In this way, the inert gas treated by the ionizer (or heater) 22 is passed through the unload lock 30 at near atmospheric pressure for a certain period of time, and the ion concentration or gas temperature in the atmosphere of the wafer 5 is controlled. hold above a certain level. Thereby, the reactive gas remaining on the wafer surface can be effectively dissociated and exhausted. In addition, since the reactive gas on the wafer surface is removed in this way before the wafer is discharged into the atmosphere, the metal film on the wafer will be corroded due to the reaction between the residual reactive gas and the moisture in the atmosphere. This situation can be avoided.

FIG. 2 shows another embodiment of the invention. This example is the first
This is an improved inert gas introduction boat 24 and exhaust port 25 compared to the unloading rotor shown in the figure. The gas introduction boat 24 is provided with one gas introduction port 26 for each wafer 5, and similarly, the exhaust port 25 is provided with one exhaust port 27 for each wafer 5. ing.

This allows the inert gas to flow effectively over the surface of the wafer 5, which has the advantage that reactive gas remaining on the wafer surface can be removed with higher efficiency.

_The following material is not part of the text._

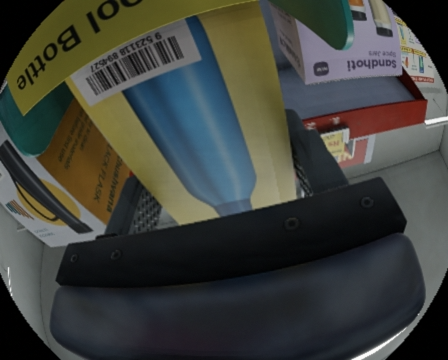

[Effects of the Invention] As explained above, the present invention allows an inert gas treated with an ionizer or a heater to flow through the vacuum preliminary chamber to maintain the ion concentration or gas temperature at a predetermined level or higher. The dissociation and evacuation of reactive gases remaining on the wafer surface can be performed more effectively than in conventional techniques. Furthermore, since this process can be performed before the wafer is discharged into the atmosphere, it is possible to prevent moisture from the atmosphere from entering during the process.

This can reduce the phenomenon in which the metal film on the wafer is corroded due to the reaction between moisture in the atmosphere and the reactive gas remaining on the wafer surface.

[Brief explanation of the drawing]

Claims (1)

[Claims] (1) an etching chamber for etching a metal film on a semiconductor wafer with a reactive gas turned into plasma;
It has a vacuum preliminary chamber into which the wafer after processing is loaded, a rough exhaust pump that evacuates the vacuum preliminary chamber to near atmospheric pressure, and a gas introduction means that introduces an inert gas into the vacuum preliminary chamber,
An etching apparatus characterized in that, after an inert gas is introduced into the vacuum preliminary chamber by the gas introducing means, the interior of the vacuum preliminary chamber is evacuated by the rough exhaust pump in parallel with the introduction of the inert gas.